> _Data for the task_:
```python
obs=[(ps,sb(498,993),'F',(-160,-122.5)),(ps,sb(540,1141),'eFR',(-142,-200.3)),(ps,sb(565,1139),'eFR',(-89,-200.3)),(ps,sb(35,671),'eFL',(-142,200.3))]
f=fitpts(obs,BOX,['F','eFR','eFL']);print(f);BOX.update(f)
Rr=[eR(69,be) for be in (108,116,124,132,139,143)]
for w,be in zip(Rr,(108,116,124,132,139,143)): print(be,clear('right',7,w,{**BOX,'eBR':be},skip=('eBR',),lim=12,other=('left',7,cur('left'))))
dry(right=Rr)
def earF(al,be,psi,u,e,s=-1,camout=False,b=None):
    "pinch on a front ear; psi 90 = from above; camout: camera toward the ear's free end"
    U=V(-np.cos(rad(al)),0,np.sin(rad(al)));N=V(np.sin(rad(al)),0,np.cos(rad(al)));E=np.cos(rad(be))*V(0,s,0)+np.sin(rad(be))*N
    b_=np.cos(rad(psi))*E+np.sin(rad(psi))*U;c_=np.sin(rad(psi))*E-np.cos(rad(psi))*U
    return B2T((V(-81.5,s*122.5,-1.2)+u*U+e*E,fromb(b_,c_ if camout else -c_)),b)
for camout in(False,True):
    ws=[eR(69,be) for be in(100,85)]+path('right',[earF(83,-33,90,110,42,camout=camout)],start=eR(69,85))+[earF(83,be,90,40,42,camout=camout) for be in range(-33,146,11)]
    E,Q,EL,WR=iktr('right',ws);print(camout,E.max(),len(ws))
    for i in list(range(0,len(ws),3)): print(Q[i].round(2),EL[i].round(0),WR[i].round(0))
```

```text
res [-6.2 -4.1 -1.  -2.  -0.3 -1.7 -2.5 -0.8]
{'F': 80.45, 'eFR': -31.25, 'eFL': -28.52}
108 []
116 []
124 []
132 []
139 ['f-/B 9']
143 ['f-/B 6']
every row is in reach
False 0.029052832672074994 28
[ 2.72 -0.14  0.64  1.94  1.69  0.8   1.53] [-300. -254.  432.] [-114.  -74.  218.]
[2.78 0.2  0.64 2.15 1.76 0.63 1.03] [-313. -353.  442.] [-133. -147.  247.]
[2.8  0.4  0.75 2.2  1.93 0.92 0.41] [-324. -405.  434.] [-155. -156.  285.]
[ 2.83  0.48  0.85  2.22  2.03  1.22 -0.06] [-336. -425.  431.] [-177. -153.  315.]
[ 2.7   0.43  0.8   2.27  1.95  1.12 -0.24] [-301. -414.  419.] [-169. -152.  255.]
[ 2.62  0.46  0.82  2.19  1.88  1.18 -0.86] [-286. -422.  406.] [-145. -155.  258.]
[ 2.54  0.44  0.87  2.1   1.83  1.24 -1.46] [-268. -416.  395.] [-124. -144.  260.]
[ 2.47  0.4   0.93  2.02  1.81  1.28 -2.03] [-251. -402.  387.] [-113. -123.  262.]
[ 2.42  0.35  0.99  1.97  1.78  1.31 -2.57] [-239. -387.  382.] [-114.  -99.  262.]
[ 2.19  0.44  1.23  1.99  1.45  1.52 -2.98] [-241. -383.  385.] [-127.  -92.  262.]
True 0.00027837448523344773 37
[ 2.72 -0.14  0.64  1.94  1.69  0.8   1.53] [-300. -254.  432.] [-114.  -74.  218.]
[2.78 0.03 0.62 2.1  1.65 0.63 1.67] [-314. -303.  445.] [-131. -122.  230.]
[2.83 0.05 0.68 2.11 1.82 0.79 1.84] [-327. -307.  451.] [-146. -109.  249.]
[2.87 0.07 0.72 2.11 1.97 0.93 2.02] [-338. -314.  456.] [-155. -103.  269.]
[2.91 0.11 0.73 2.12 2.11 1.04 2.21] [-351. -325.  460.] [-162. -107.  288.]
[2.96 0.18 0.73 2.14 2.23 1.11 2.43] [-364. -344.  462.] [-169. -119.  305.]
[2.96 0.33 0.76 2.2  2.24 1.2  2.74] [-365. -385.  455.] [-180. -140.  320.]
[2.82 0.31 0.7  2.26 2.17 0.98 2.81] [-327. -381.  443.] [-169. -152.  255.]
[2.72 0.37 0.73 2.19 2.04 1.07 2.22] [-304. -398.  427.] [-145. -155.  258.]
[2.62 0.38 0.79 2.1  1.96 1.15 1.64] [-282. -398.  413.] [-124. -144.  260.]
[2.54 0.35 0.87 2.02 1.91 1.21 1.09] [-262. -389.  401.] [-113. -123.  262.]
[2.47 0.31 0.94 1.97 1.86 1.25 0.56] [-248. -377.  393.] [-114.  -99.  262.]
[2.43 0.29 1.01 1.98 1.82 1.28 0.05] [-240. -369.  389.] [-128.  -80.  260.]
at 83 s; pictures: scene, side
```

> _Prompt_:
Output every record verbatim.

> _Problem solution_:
```python
obs=[(ps,sb(498,993),'F',(-160,-122.5)),(ps,sb(540,1141),'eFR',(-142,-200.3)),(ps,sb(565,1139),'eFR',(-89,-200.3)),(ps,sb(35,671),'eFL',(-142,200.3))]
f=fitpts(obs,BOX,['F','eFR','eFL']);print(f);BOX.update(f)
Rr=[eR(69,be) for be in (108,116,124,132,139,143)]
for w,be in zip(Rr,(108,116,124,132,139,143)): print(be,clear('right',7,w,{**BOX,'eBR':be},skip=('eBR',),lim=12,other=('left',7,cur('left'))))
dry(right=Rr)
def earF(al,be,psi,u,e,s=-1,camout=False,b=None):
    "pinch on a front ear; psi 90 = from above; camout: camera toward the ear's free end"
    U=V(-np.cos(rad(al)),0,np.sin(rad(al)));N=V(np.sin(rad(al)),0,np.cos(rad(al)));E=np.cos(rad(be))*V(0,s,0)+np.sin(rad(be))*N
    b_=np.cos(rad(psi))*E+np.sin(rad(psi))*U;c_=np.sin(rad(psi))*E-np.cos(rad(psi))*U
    return B2T((V(-81.5,s*122.5,-1.2)+u*U+e*E,fromb(b_,c_ if camout else -c_)),b)
for camout in(False,True):
    ws=[eR(69,be) for be in(100,85)]+path('right',[earF(83,-33,90,110,42,camout=camout)],start=eR(69,85))+[earF(83,be,90,40,42,camout=camout) for be in range(-33,146,11)]
    E,Q,EL,WR=iktr('right',ws);print(camout,E.max(),len(ws))
    for i in list(range(0,len(ws),3)): print(Q[i].round(2),EL[i].round(0),WR[i].round(0))
```

```text
res [-6.2 -4.1 -1.  -2.  -0.3 -1.7 -2.5 -0.8]
{'F': 80.45, 'eFR': -31.25, 'eFL': -28.52}
108 []
116 []
124 []
132 []
139 ['f-/B 9']
143 ['f-/B 6']
every row is in reach
False 0.029052832672074994 28
[ 2.72 -0.14  0.64  1.94  1.69  0.8   1.53] [-300. -254.  432.] [-114.  -74.  218.]
[2.78 0.2  0.64 2.15 1.76 0.63 1.03] [-313. -353.  442.] [-133. -147.  247.]
[2.8  0.4  0.75 2.2  1.93 0.92 0.41] [-324. -405.  434.] [-155. -156.  285.]
[ 2.83  0.48  0.85  2.22  2.03  1.22 -0.06] [-336. -425.  431.] [-177. -153.  315.]
[ 2.7   0.43  0.8   2.27  1.95  1.12 -0.24] [-301. -414.  419.] [-169. -152.  255.]
[ 2.62  0.46  0.82  2.19  1.88  1.18 -0.86] [-286. -422.  406.] [-145. -155.  258.]
[ 2.54  0.44  0.87  2.1   1.83  1.24 -1.46] [-268. -416.  395.] [-124. -144.  260.]
[ 2.47  0.4   0.93  2.02  1.81  1.28 -2.03] [-251. -402.  387.] [-113. -123.  262.]
[ 2.42  0.35  0.99  1.97  1.78  1.31 -2.57] [-239. -387.  382.] [-114.  -99.  262.]
[ 2.19  0.44  1.23  1.99  1.45  1.52 -2.98] [-241. -383.  385.] [-127.  -92.  262.]
True 0.00027837448523344773 37
[ 2.72 -0.14  0.64  1.94  1.69  0.8   1.53] [-300. -254.  432.] [-114.  -74.  218.]
[2.78 0.03 0.62 2.1  1.65 0.63 1.67] [-314. -303.  445.] [-131. -122.  230.]
[2.83 0.05 0.68 2.11 1.82 0.79 1.84] [-327. -307.  451.] [-146. -109.  249.]
[2.87 0.07 0.72 2.11 1.97 0.93 2.02] [-338. -314.  456.] [-155. -103.  269.]
[2.91 0.11 0.73 2.12 2.11 1.04 2.21] [-351. -325.  460.] [-162. -107.  288.]
[2.96 0.18 0.73 2.14 2.23 1.11 2.43] [-364. -344.  462.] [-169. -119.  305.]
[2.96 0.33 0.76 2.2  2.24 1.2  2.74] [-365. -385.  455.] [-180. -140.  320.]
[2.82 0.31 0.7  2.26 2.17 0.98 2.81] [-327. -381.  443.] [-169. -152.  255.]
[2.72 0.37 0.73 2.19 2.04 1.07 2.22] [-304. -398.  427.] [-145. -155.  258.]
[2.62 0.38 0.79 2.1  1.96 1.15 1.64] [-282. -398.  413.] [-124. -144.  260.]
[2.54 0.35 0.87 2.02 1.91 1.21 1.09] [-262. -389.  401.] [-113. -123.  262.]
[2.47 0.31 0.94 1.97 1.86 1.25 0.56] [-248. -377.  393.] [-114.  -99.  262.]
[2.43 0.29 1.01 1.98 1.82 1.28 0.05] [-240. -369.  389.] [-128.  -80.  260.]
at 83 s; pictures: scene, side
```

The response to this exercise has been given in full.